Bill Gates says it is “very important” to bring in outsiders in part to avoid sunk costs.

When we say (with hindsight!) ‘sunk costs yada yada’ what we mean is: ‘This person used unhelpful information to make their decision.’ Sometimes the mechanism with sunk costs is ego, admitting we were wrong is hard.

So I won’t admit it. I was right to buy the straws!

My reusable straws are not going to save the world. They are not going to make a marginal difference. But we will use them, and we will use them because of sunk costs. I paid for these darn things so I may as well use ’em. Here, the mental barnacle that usually afflicts decision making navigation can steer me in the pro-social direction. Like a person who commits to working out if only to use their gym membership I dutifully wash the straws after each milkshake, Frappuccino, and coke my kids consume.

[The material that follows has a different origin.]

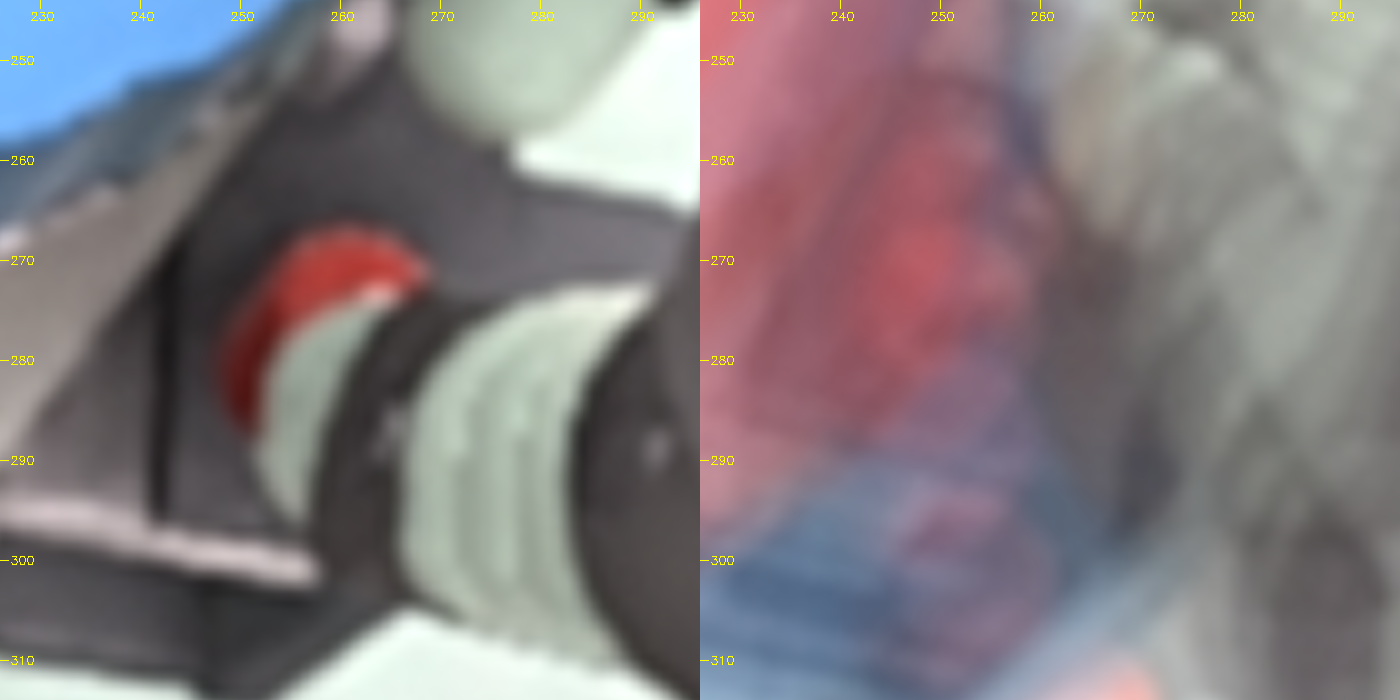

How we even ended up with the straws is a testament to the Wawa ordering system. After ordering drinks, the whole screen filled with a picture and prompt offering the straws and I said yes. Only forty-nine cents! While my use is negligible, Wawa’s is not. Our family of four’s lifetime will probably use fewer straws cumulatively than one-week of lunch orders at a busy Wawa. And there’s the trick. It doesn’t make sense individually but it does collectively. It’s a case of Large N small p being used to change the world.

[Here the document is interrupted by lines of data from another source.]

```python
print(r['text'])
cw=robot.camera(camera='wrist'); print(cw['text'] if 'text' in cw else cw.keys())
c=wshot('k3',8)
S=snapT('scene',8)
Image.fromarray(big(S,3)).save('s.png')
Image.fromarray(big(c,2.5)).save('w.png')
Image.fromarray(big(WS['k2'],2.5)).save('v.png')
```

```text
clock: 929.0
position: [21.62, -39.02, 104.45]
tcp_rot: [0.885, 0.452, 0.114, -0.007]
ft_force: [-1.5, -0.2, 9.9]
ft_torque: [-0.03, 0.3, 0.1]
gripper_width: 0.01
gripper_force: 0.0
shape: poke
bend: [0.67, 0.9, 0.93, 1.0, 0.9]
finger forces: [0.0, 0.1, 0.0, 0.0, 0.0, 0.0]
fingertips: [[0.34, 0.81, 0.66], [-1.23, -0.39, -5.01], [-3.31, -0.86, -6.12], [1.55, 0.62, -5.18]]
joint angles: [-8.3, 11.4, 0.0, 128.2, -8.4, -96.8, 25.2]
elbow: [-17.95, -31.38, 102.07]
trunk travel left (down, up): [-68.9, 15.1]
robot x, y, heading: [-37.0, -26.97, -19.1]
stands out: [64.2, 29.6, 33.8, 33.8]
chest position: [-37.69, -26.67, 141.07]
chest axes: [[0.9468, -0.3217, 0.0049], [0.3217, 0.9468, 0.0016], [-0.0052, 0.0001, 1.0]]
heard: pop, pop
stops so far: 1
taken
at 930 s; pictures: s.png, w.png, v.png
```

One of the best changes in my life has been to accept things as they are, rather than upset at the way they should be. Things should not be a way, things just are. Human psychology is like that. It’s not that humans have biases but that we have tendencies in how we understand the world. We have sunk costs because that approach works, conditionally.

To be the most right, and affect the most change, we must see the world as it is. That means noticing sunk costs as a tool, and using it as needed.


Eric Bradlow of Wharton talks a lot about Large N small p. He also wonders about the “effect size” and with-regard-to straws I have no idea.